When I was young I didn’t have Asian role models, but I didn’t seem to mind. I didn’t know any better. All my dolls were blond and blue eyed and so were my friends. It’s just the way it was.

“The Connie Chung Effect”

There weren’t many or any Asians I can remember on TV, except for Connie Chung. My mom used to say to me,” Hey you should be like Connie Chung!” Maybe that’s why I became a news anchor. I was always drawn to television. Maybe it was because I was a latch key kid and watched too much or maybe I was fascinated by its power and influence. That one image, one word, one story could have such impact on hundreds, thousands, millions.

That’s why Fresh Off The Boat is important.

And like many Asian Americans I watched this historic event last week with a mix of emotions. To tell you the truth I don’t even remember exactly what happened in the first episode until I reread some of the lines on Twitter, maybe because I was so in the moment of watching history unfold.

There were packed screening parties in New York and LA.  I watched it on the couch at home, but I could feel the Asian American community rally across social media.  It was part joy and validation, we were finally being reflected in mainstream media.  And part apprehension and fear. Thoughts like, “This better be good”, or “OMG! I totally relate to that”, “That’s my mom”, “Will people get it?”, “I hope it’s not too cheesy”, “I hope it doesn’t get cancelled”, “Is this for real?”.

So my friends asked me, “Did you like it?” . Yes, I did. Did I relate to everything? No, but I shouldn’t have to.

No one show can reflect the entire Asian American experience. This show is based on the best-selling memoir of celebrity chef Eddie Huang, who moved to Orlando with his immigrant parents in the 90’s.  All of us have different experiences, but it’s a show about fitting in, finding your way and most of us can relate to that.

There are moments where I totally relate and then some that I don’t. The 90’s references are fun too. Who doesn’t remember Melrose Place or the sound dial up made as you waited to get on the internet, (well maybe my kids)?

Just because it’s a show featuring Asians as the principals doesn’t mean every Asian has to love it or relate to it. Does every white person relate to Malcolm in The Middle or the King of Queens?

More Diversity On TV

The fact that there’s so much pressure on this show means that Asian Americans have been thirsting for this and there has been a void for too long.

I hope ABC will give this show a chance, I hope America will give this show a chance, and while it’s important because it’s TV, we also need to remember it is JUST TV, it’s entertainment and let’s not put all the pressure of an entire community on its shoulders.

Let it do what it is supposed to do, entertain, and share part of our multicultural story that has been lacking in TV and make room for even more diversity.

And diversity where it belongs.

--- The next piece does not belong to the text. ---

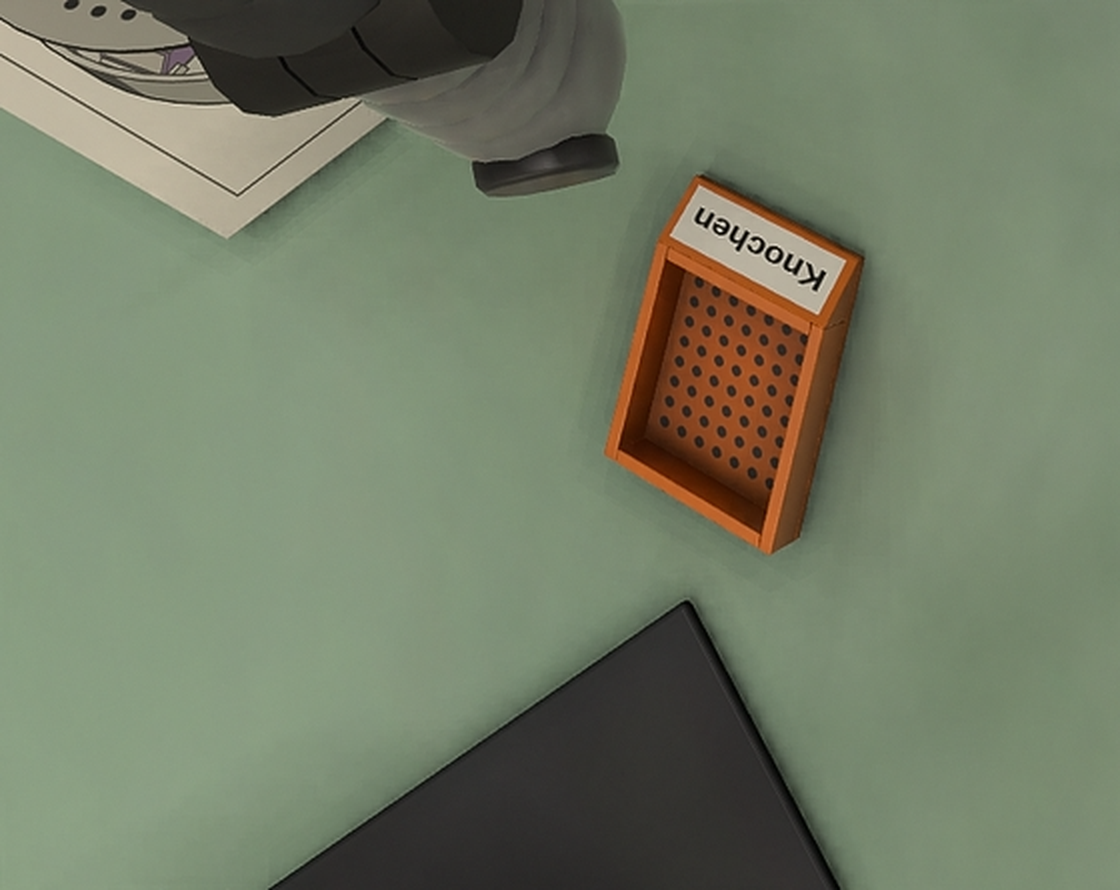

No more stereotypes for a cheap laugh. Don’t just cast the Benetton rainbow to be PC, but add characters with personality and depth. If they happen to be Asian allow their culture and experience to unfold as a part of their character, not as a stereotypical reference. We need to be seen as multi-dimensional personalities with race being just a part of the story.

Television and film has gotten a lot smarter, but there still a big void.
It’s only as smart as the people who create it.  We need to keep sharing and keep the dialogue going.  We need to step up. ( Influential Asian Bloggers To Follow.)

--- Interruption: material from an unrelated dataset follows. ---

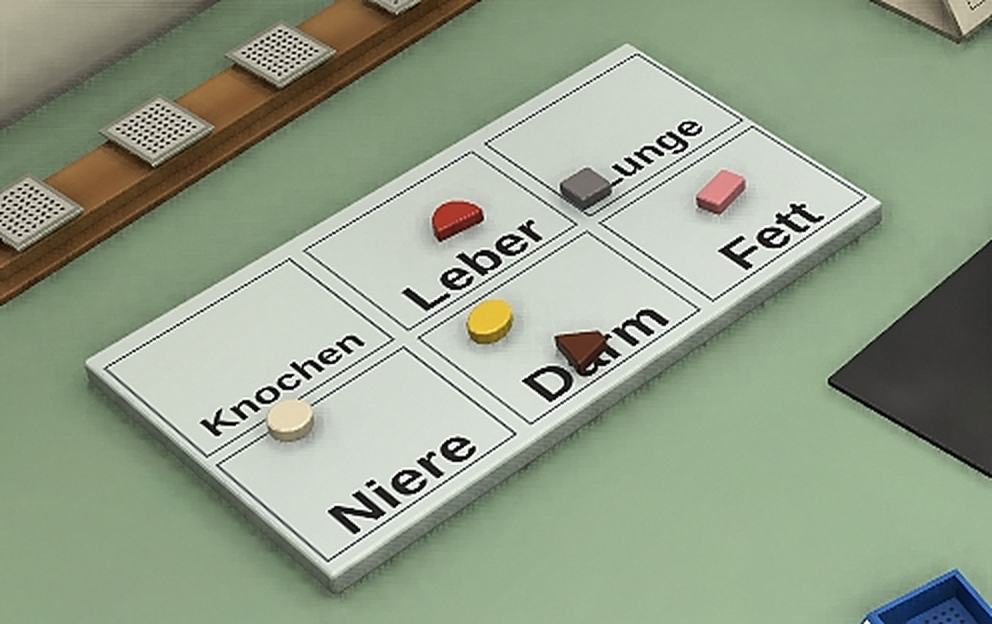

Not just among each other, but with the world around us. Things are changing, people are more open to diversity, but there is still a lot of ignorance.  Showing up matters, being reflected matters and I’m not just saying Asian voices, your voice matters.

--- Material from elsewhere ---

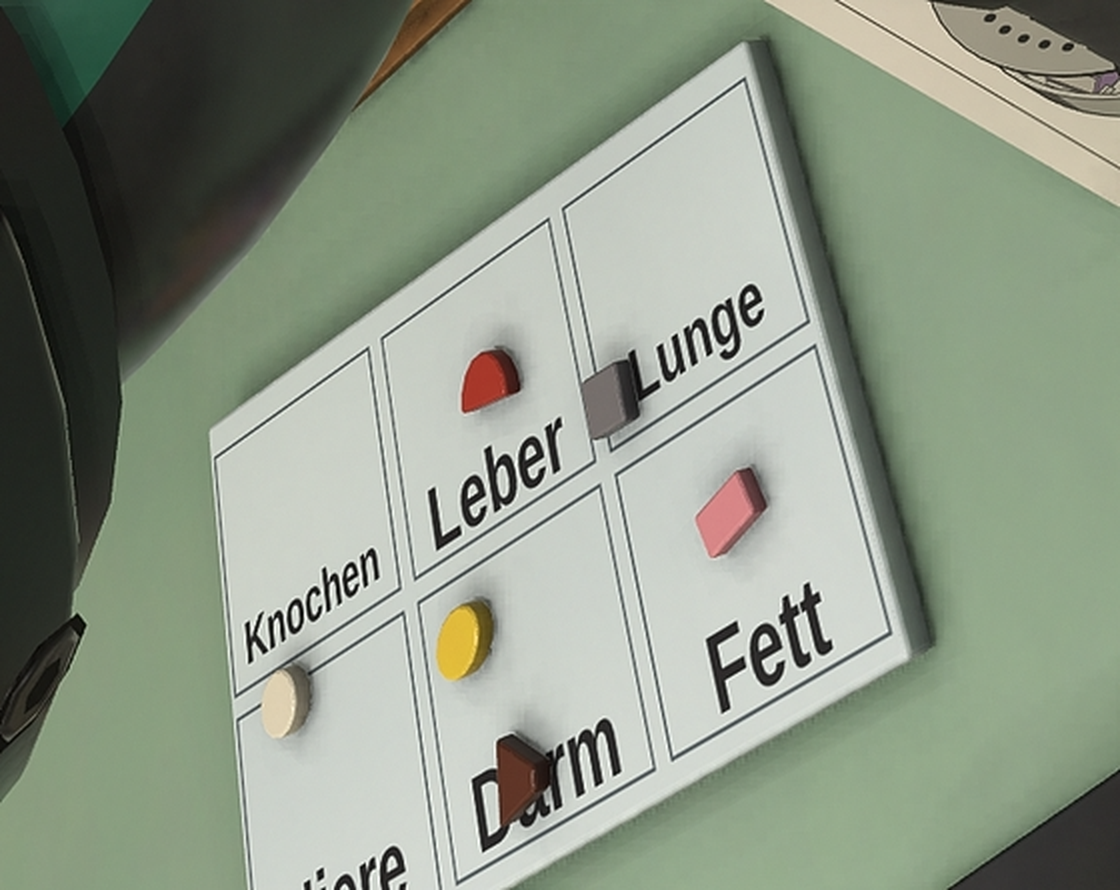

My parents left everything behind to build a life in America, for the family, for me.   They were youthful and vibrant, my dad was President of his University and both had coveted government jobs. When they came to the US they started over. They waited tables.

They learned to fit in, to not rock the boat, do what was right and at times they lost their voice.

They lost their voice, so I could find mine. And I intend to use it.